La bellezza veste verde

L’industria cosmetica si è decisa a fare un passo ambientalista

Ad immaginarsi un disastro ambientale, è facile identificare il colpevole in minacciose corporazioni e grandi commerci di petrolio impegnati a spargere distruzione nell’oceano. E se è vero che ad avere le mani in pasta sono sempre i tizi con la cravatta, è anche vero che noi per primi dimentichiamo l’importanza del nostro ruolo in quanto consumatori. Il modo in cui scegliamo di spendere i nostri soldi influenza naturalmente il mercato e la produzione. Da goffi e forse inetti economisti, potremmo banalmente chiamarla la legge della domanda e dell’offerta. Ma senza troppo perderci in intricate terminologie, parliamo un po’ di come stare attenti a quel che compriamo. Scommetto che il nemico ha già rotto le linee e infiltrato le vostre case – e ad essere onesta, chi sono io per giudicare? È davvero difficile raggiungere quell’ideale di vita priva di plastica, priva di sprechi e minimalista, che sembra venire così facile a tanti YouTuber da strapazzo. Ma è molto più facile fare la propria parte, seppur piccola, nella lotta per la sostenibilità. Detto ciò, è ora di andare a sbirciare i vostri cassetti del bagno e le vostre docce – senza darci a strane perversioni.

Perché e come inquinano i prodotti cosmetici

I cosiddetti prodotti per la cura personale riempiono le nostre vite di gioia e profumi – vale anche per te, tizio sull’autobus che si rifiuta di mettere il deodorante.

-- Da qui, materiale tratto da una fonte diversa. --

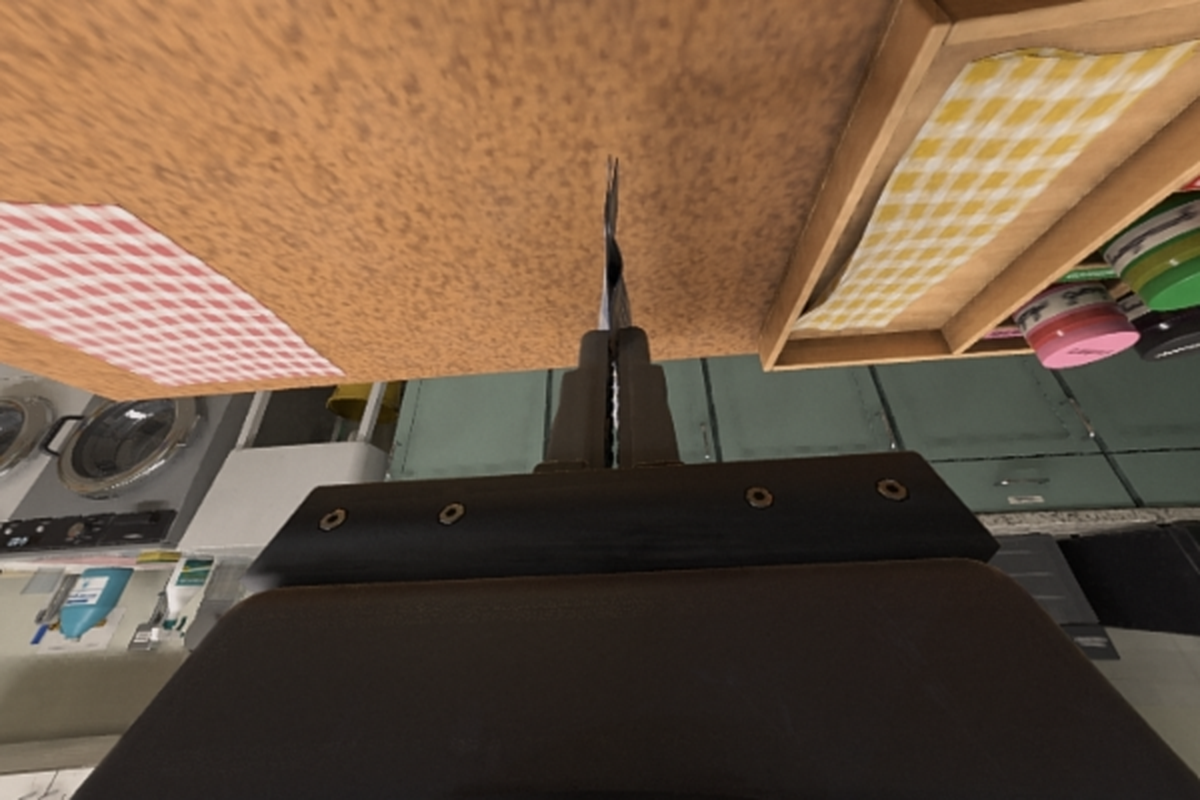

E mai mi sognerei di imporvi rinuncia alcuna. Ma dobbiamo iniziare a chiederci quale sia l’impatto ambientale di tutti questi bei prodotti che portiamo a casa, a partire dal loro contenuto.

Solitamente, creme, shampoo, saponi, deodoranti e cosmetici di qualsivoglia tipo contengono sostanze chimiche altamente dannose per l’ambiente, in particolare per gli animali. Ogni volta che gettiamo un po’ di questi prodotti nello scarico del lavandino, un bel cocktail chimico di DEA, BHA, BHT e ftalati (dannosi persino per gli esseri umani) si rimescola e ridireziona verso la vita acquatica. Per non parlare dell’enorme spreco di plastica che deriva da questi prodotti. Basti pensare a tutte le bottiglie di shampoo e balsamo che una singola persona usa durante la sua vita, o al packaging dei prodotti cosmetici. E perché non menzionare anche il tanto temuto olio di palma, che si è guadagnato la sua infamia con una magistrale uscita da merendine e biscotti (piazzato in grande sui pacchi della Mulino Bianco, quasi una prerogativa sociale ormai). Rimane però presente nella maggior parte dei prodotti di bellezza. E se non ricordate perché la gente abbia cominciato a rinnegarlo, vi aiuto io: le piantagioni e la produzione dell’olio di palma contribuiscono alla deforestazione, all’inquinamento di aria ed acqua, alla moria del suolo, e al cambiamento climatico.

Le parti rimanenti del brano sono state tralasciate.